3.       Paradigma kerja guru dan pegawai sekolah swasta diliputi suasana ketakutan terutama bila berhadapan dengan sikap aparat dinas pendidikan. Mereka diperlakukan sebagaimana guru sekolah negeri, bukan dalam hal gaji dan tunjangan, melainkan dalam hal perlakuan. Mereka sering kali harus bersikap layaknya bawahan dinas dengan berbagai tekanan yang harus mereka hadapi. Mereka diharuskan tunduk pada berbagai instruksi - bukan aturan – dan harus menyerah oleh intimidasi atau ancaman bila membangkang, seperti tidak akan mendapat tunjangan fungsional, tidak dapat ikut sertifikasi, atau bahkan di-black list tidak dapat diangkat menjadi pegawai negeri.

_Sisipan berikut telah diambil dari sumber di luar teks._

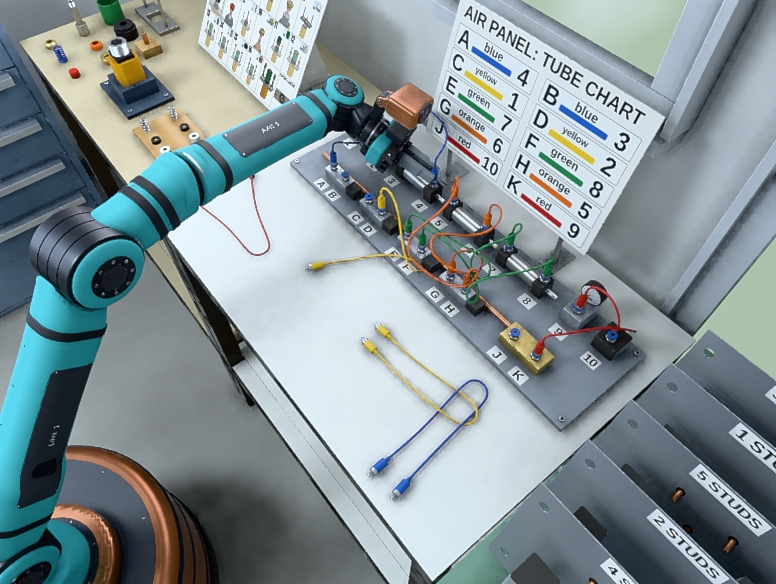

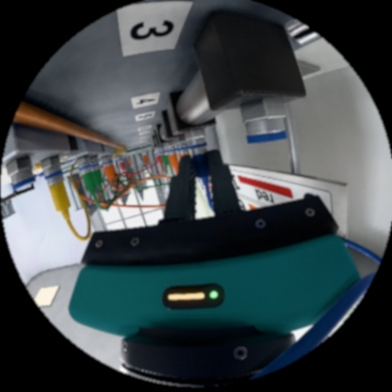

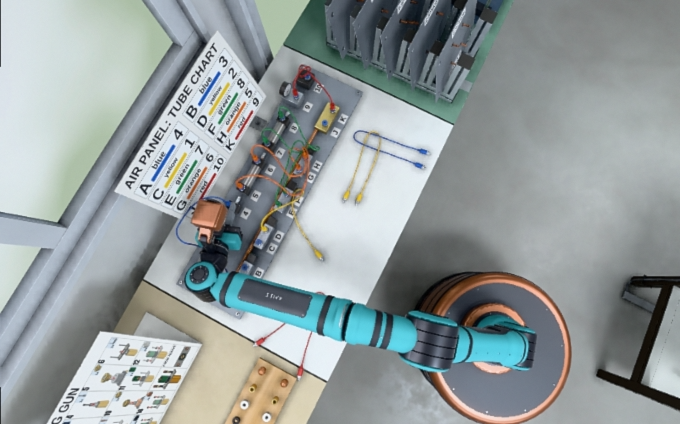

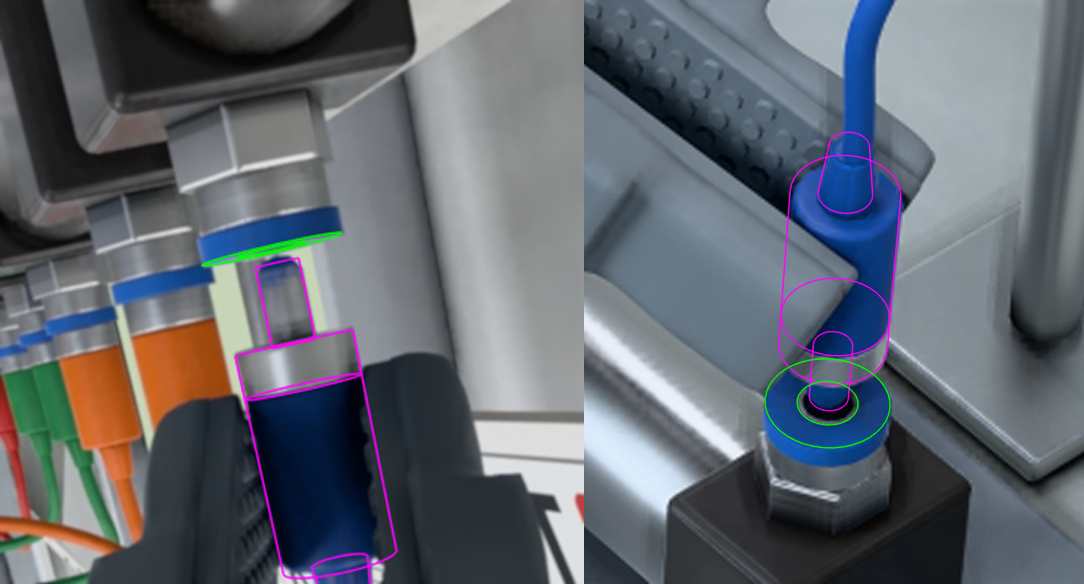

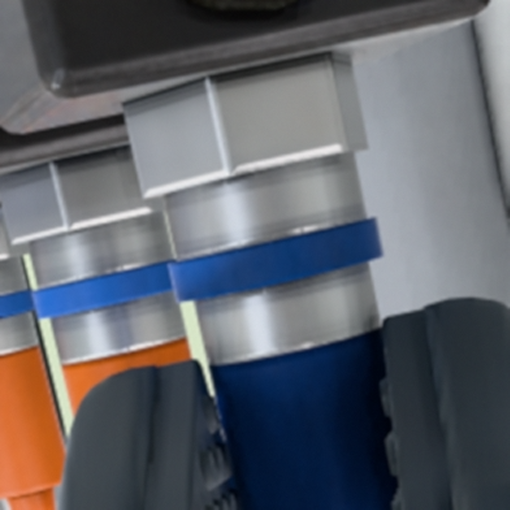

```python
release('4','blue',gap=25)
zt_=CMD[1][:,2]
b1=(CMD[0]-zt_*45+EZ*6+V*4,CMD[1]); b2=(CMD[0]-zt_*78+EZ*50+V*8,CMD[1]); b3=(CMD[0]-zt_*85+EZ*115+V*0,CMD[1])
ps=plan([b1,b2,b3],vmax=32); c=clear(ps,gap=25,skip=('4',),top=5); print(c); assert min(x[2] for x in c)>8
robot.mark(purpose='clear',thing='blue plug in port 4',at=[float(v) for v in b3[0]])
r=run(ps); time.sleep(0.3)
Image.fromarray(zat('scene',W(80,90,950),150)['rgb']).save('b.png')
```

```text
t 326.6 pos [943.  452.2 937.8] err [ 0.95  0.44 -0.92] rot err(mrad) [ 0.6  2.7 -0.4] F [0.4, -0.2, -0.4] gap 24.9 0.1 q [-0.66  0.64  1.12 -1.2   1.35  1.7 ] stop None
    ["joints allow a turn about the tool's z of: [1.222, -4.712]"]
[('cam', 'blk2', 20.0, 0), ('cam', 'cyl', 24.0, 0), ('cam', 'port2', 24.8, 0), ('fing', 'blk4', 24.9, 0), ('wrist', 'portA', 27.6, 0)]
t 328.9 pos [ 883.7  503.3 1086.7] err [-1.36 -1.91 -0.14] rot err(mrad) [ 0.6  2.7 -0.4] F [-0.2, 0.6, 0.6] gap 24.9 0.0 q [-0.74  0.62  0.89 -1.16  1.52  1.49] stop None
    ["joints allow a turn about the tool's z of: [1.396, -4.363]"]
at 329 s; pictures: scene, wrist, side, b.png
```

4.       Mimpi terindah para guru di Indonesia pada umumnya adalah menjadi pegawai negeri. Masalahnya, rekrutmen guru negeri biasanya tidak memperhatikan kalender pendidikan. Guru dapat kapan saja meninggalkan sekolah swasta bila yang diterima menjadi pegawai negeri. Hal ini tentu saja menyulitkan sekolah swasta dalam mengelola kualitas pembelajaran. 
5.       Keterikatan kerja di sekolah swasta biasanya rendah. Guru mudah keluar-masuk karena alasan-alasan pribadi, seperti menikah, orang tua sakit atau diajak suami pindah keluar kota. Hal ini tidak lepas dari kemampuan finansial sekolah swasta di pedesaan yang rata-rata rendah. Tidak adanya jaminan kesejahteraan dan masa depan yang memadai membuat mereka mudah melepaskan tugas dan tanggung jawabnya. Sekolah bahkan boleh dibilang hanya menjadi “batu loncatan” sementara bagi guru-guru sekolah swasta.

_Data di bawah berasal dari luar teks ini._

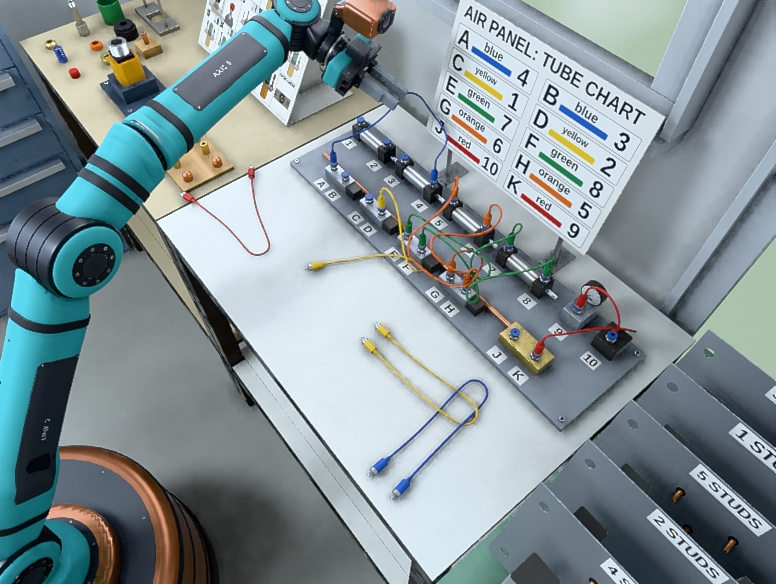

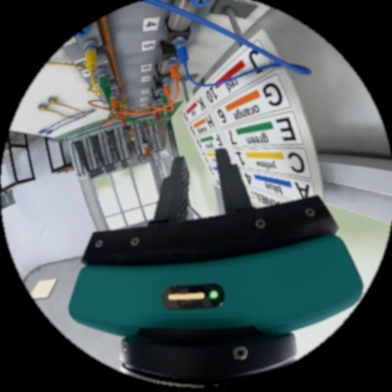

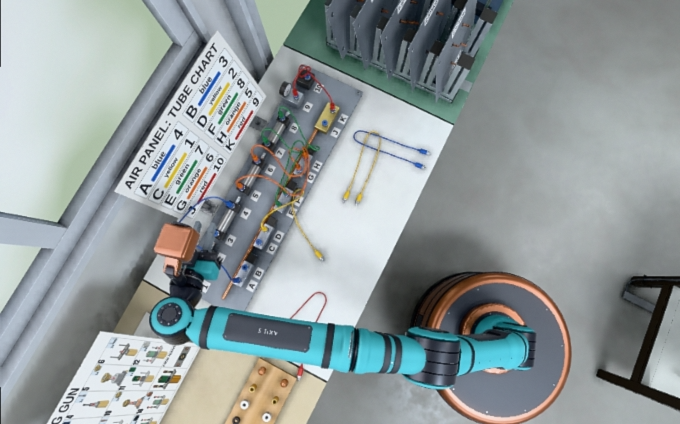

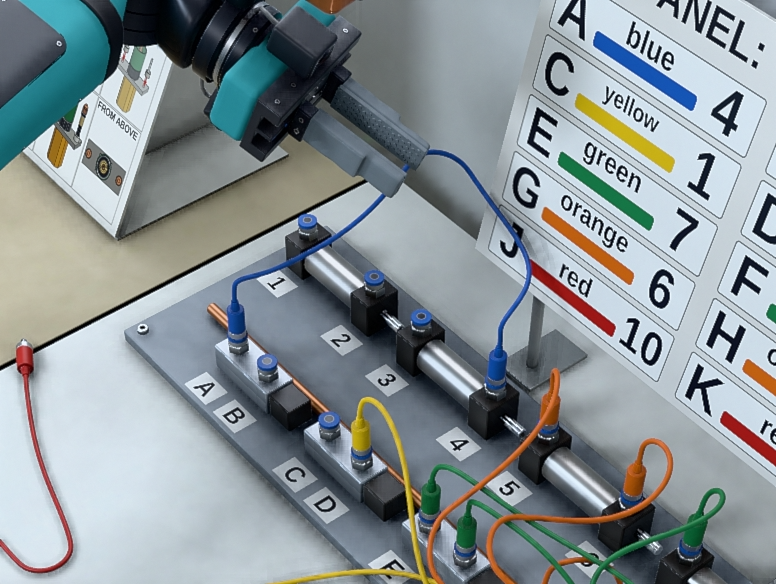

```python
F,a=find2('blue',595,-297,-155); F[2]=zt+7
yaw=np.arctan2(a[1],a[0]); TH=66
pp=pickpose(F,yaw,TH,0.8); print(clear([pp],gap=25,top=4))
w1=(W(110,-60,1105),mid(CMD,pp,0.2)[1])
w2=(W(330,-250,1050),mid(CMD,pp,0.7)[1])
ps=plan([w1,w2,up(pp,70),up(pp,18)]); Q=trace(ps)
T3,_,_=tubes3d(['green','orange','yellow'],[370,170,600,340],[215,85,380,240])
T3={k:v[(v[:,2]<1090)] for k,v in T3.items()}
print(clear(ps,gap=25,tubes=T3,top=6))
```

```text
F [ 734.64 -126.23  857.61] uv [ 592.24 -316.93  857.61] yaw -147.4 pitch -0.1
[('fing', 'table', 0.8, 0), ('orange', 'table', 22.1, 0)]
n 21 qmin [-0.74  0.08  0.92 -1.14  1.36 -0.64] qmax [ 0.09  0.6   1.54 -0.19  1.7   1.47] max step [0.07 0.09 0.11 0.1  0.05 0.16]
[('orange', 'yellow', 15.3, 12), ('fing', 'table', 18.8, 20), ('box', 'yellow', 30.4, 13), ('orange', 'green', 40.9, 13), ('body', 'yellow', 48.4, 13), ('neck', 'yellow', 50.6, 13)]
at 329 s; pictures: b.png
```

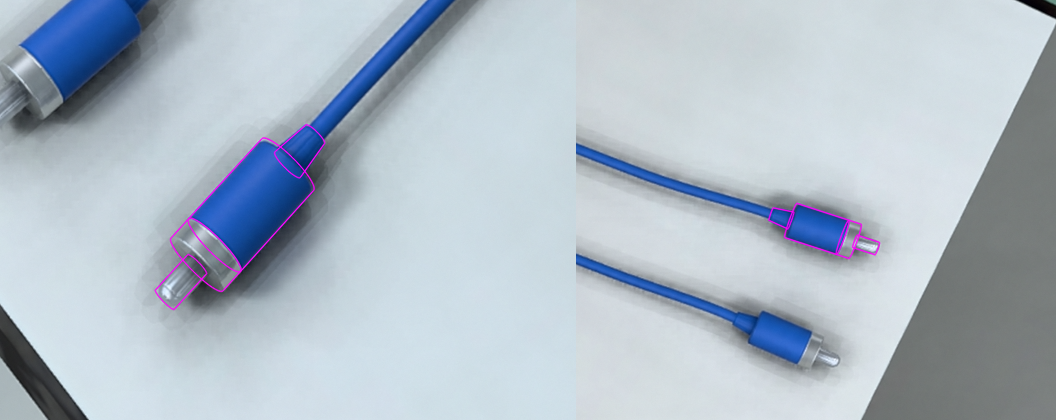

Alternatif pemecahan masalah SDM merupakan sebuah problema tersendiri. Peningkatan SDM biasanya biaya yang tidak sedikit, di samping dibutuhkan keahlian memadai. Apalagi tantangan mental dan budaya kerja yang harus diatasi dalam rangka peningkatan kualitas SDM tidak ringan. Belum lagi mereka harus menghadapi tantangan berupa kebijakan dinas (pemerintah) yang tidak berpihak, atau minimal tidak memperhitungkan keberadaan sekolah swasta.
Usaha paling realistis untuk mengatasi problem SDM sekolah swasta di pedesaan adalah:
1.       Memperkuat institusi sekolah.
Institusi sekolah terutama yayasan atau lembaga penyelenggara seharusnya menjadi lembaga mandiri dan kuat. Lembaga tersebut mempunyai kekuatan hukum dan moral, apalagi bila ditunjang keuangan yang memadai untuk menjamin kelangsungan sekolah.
Institusi penyelenggara sekolah harus menempatkan dirinya pada posisi sebagaimana mestinya, yaitu menjadi lembaga yang memiliki visi, yang berperan sebagai pemilik dan penanggungjawab sekolah.
2.       Membangun bargaining dengan mengedepankan kekuatan hokum.
Dengan institusi yang kuat,  lembaga pendidikan dapat membangun kerja sama dengan guru, pegawai, masyarakat dan aparat dengan positif. Hal yang lebih penting dari penguatan institusi adalah kemampuan sekolah untuk mengikat guru dan pegawai dalam kurun waktu tertentu. Institusi penyelenggara pendidikan harus mampu membangun kontrak kerja yang mengikat secara hukum, sehingga guru dan pegawai tidak dapat seenaknya keluar-masuk sekolah. Pola kerja yang diterapkan kurang lebih mirip dengan relasi kerja di perusahaan-perusahaan swasta.